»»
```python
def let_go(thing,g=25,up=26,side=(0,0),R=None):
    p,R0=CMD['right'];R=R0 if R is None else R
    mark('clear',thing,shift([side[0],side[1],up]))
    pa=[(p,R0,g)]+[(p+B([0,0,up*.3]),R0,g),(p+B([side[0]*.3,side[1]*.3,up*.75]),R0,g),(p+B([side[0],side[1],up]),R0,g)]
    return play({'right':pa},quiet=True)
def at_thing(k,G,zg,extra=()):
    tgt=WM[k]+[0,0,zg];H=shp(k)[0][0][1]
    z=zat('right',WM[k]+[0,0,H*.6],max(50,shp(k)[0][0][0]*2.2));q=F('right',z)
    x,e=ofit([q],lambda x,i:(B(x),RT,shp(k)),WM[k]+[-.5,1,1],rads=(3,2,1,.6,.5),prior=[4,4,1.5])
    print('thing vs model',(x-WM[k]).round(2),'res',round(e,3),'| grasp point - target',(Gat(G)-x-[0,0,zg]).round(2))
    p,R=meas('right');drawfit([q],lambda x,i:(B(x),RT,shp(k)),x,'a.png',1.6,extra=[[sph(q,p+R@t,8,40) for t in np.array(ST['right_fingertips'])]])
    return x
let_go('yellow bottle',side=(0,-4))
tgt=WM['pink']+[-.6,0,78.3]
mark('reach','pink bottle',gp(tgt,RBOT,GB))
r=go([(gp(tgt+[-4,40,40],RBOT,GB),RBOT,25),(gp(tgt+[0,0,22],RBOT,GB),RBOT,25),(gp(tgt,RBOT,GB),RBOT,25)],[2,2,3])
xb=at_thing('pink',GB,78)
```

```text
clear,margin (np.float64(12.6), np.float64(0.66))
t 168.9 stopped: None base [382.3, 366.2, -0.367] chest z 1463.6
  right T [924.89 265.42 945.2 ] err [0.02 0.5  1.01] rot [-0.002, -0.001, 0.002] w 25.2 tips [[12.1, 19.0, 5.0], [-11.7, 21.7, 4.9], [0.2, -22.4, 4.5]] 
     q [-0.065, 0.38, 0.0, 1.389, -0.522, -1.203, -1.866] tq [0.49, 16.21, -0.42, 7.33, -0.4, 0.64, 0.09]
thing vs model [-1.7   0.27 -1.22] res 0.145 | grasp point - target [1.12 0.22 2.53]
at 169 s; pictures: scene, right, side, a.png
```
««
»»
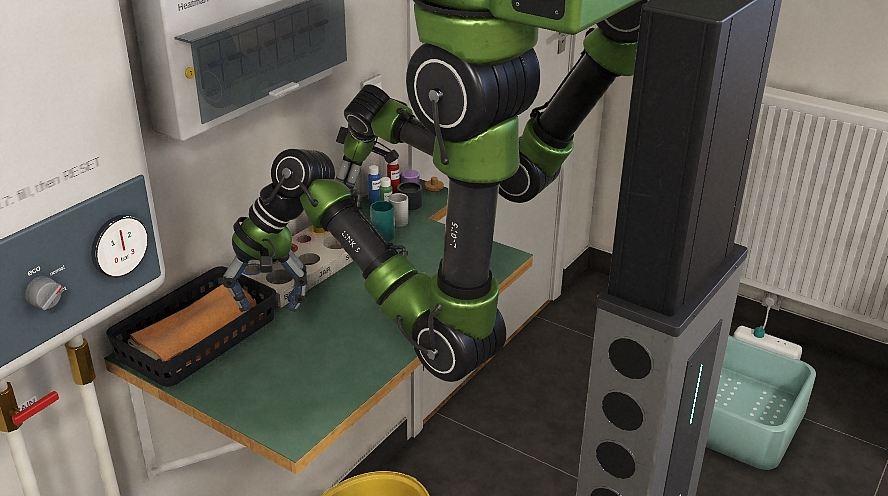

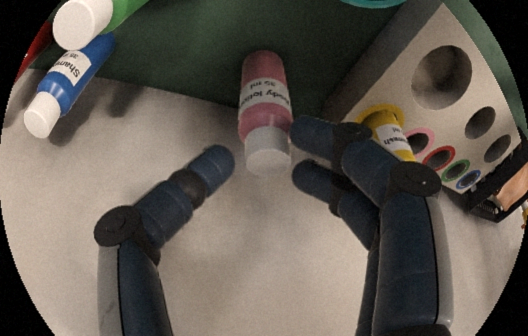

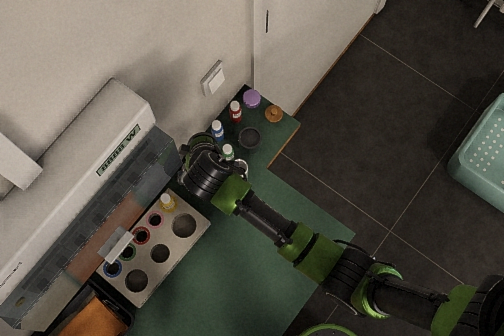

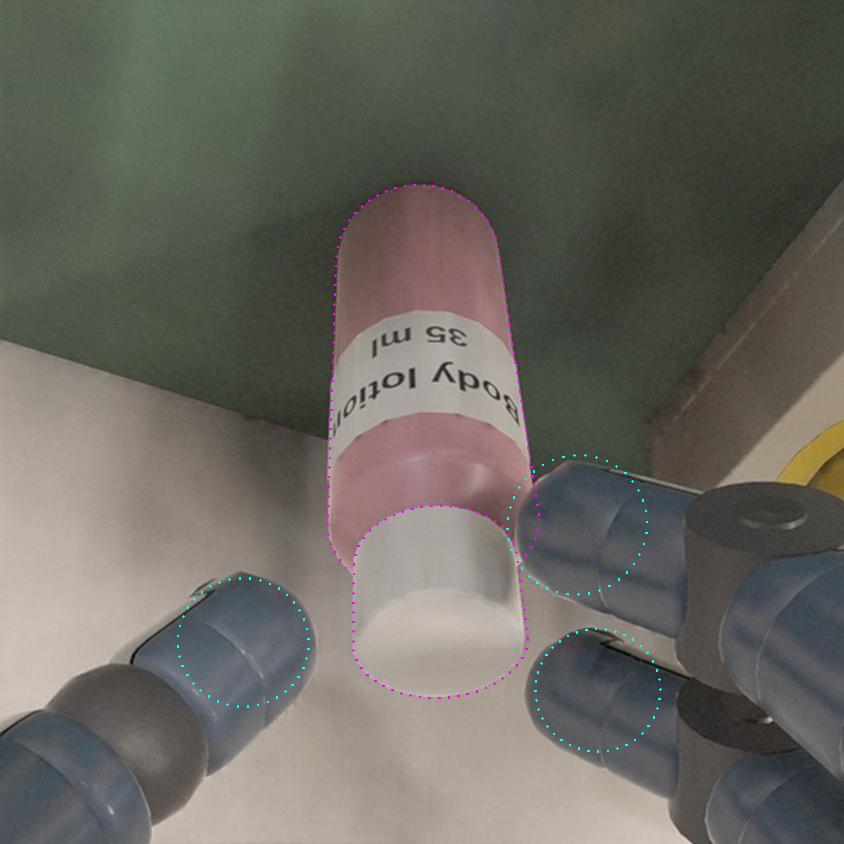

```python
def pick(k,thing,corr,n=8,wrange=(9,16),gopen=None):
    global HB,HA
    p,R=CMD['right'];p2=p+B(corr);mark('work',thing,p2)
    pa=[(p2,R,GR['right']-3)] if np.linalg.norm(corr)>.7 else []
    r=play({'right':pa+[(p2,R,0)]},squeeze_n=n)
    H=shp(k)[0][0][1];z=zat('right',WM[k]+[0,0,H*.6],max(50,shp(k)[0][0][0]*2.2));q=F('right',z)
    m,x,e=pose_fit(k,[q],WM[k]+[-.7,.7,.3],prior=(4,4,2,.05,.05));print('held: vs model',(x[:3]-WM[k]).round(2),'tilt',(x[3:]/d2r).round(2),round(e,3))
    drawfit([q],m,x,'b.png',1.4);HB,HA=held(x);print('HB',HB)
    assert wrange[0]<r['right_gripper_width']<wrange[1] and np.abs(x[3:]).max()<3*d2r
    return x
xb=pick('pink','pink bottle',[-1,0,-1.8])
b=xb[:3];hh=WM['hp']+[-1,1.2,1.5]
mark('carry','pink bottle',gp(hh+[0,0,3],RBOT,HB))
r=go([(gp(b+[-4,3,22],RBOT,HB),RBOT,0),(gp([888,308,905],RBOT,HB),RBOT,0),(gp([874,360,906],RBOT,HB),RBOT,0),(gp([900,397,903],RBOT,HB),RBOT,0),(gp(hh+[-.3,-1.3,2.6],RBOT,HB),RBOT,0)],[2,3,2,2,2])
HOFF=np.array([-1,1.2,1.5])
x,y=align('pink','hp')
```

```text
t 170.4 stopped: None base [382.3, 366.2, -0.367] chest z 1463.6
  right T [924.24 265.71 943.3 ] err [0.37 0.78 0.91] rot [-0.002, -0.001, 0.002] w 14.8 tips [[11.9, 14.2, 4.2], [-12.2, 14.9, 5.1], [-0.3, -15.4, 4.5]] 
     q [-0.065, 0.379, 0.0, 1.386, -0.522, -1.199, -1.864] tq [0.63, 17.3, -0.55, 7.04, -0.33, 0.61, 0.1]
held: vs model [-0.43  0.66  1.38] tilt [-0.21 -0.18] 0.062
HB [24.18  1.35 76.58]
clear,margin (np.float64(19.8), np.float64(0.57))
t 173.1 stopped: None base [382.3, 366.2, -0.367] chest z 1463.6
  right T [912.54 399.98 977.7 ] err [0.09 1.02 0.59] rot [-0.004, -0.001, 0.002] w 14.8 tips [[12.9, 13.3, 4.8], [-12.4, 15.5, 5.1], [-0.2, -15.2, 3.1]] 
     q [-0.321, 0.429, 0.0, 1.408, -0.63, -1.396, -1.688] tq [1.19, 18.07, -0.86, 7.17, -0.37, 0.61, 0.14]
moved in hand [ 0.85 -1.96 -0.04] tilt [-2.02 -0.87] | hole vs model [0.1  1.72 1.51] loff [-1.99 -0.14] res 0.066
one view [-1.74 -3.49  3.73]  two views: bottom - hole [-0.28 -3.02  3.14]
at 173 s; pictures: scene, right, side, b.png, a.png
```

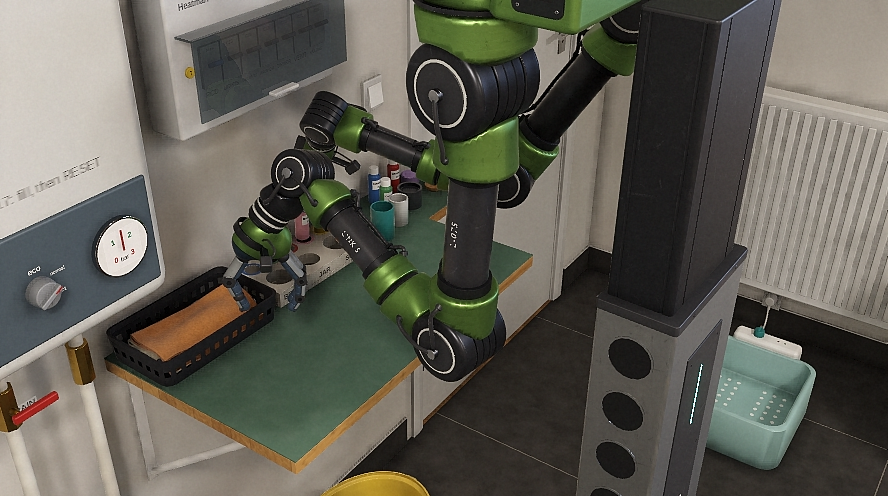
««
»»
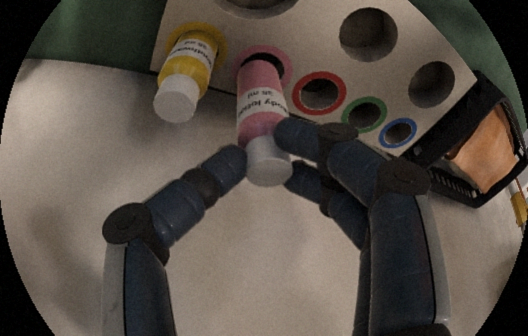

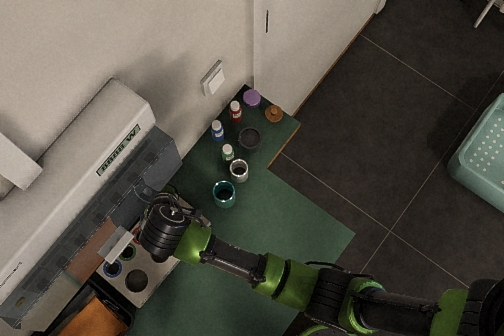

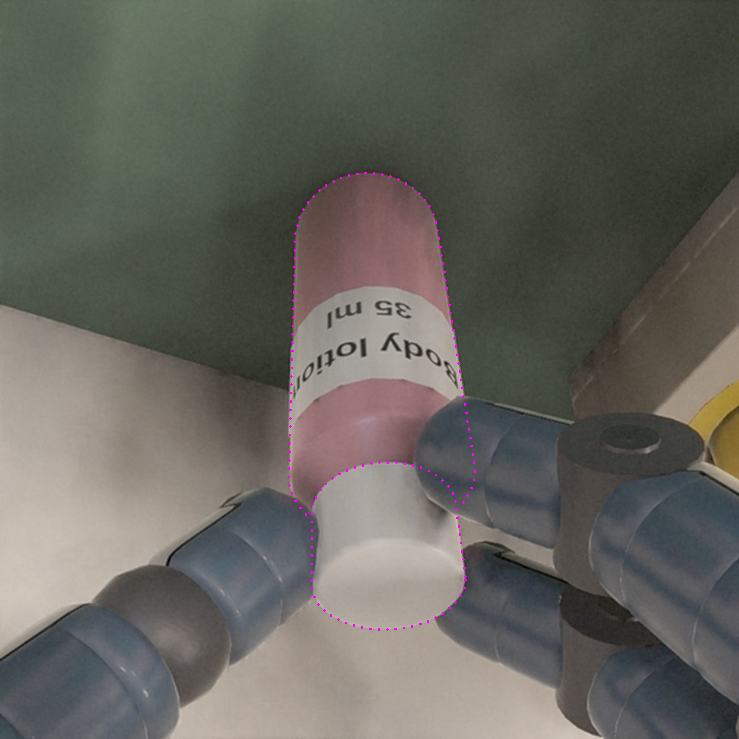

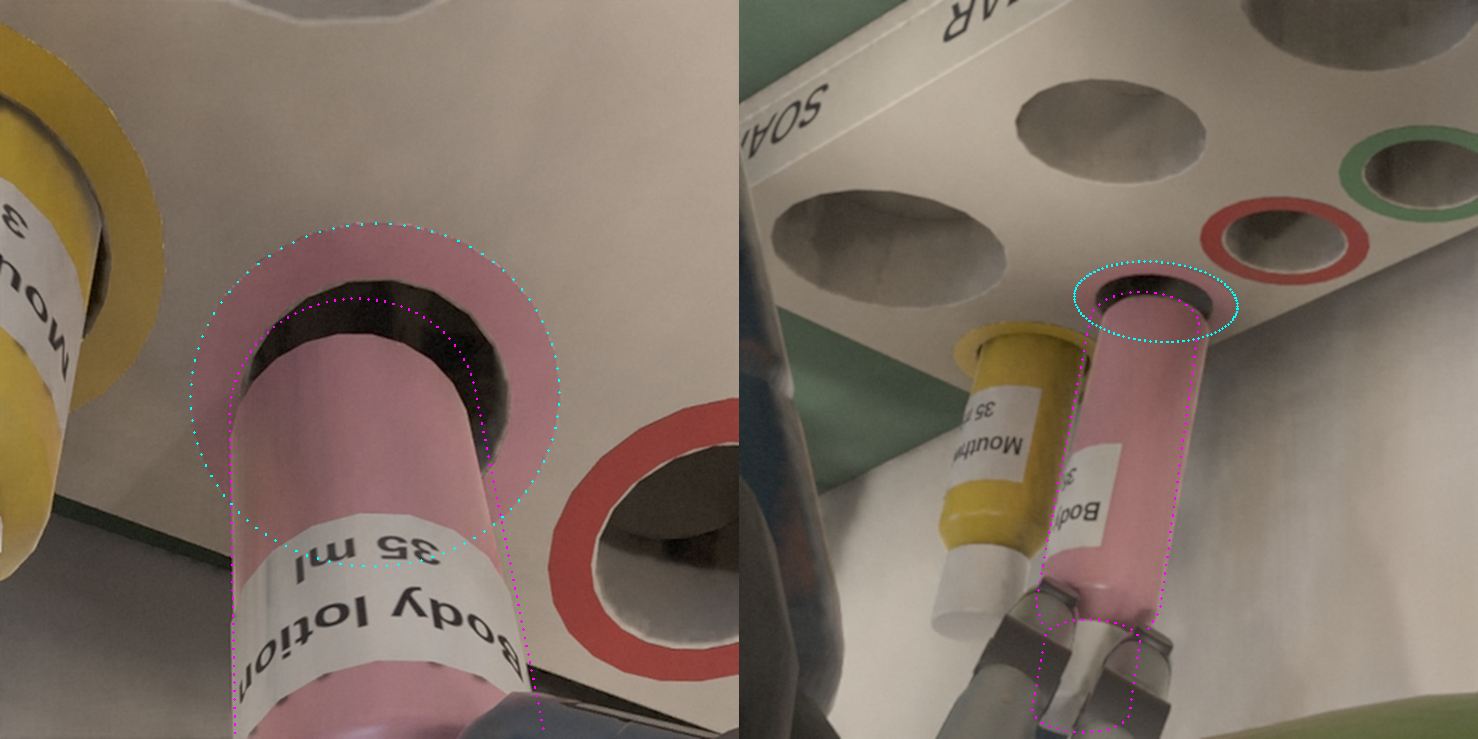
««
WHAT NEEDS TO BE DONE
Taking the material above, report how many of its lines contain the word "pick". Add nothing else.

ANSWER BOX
2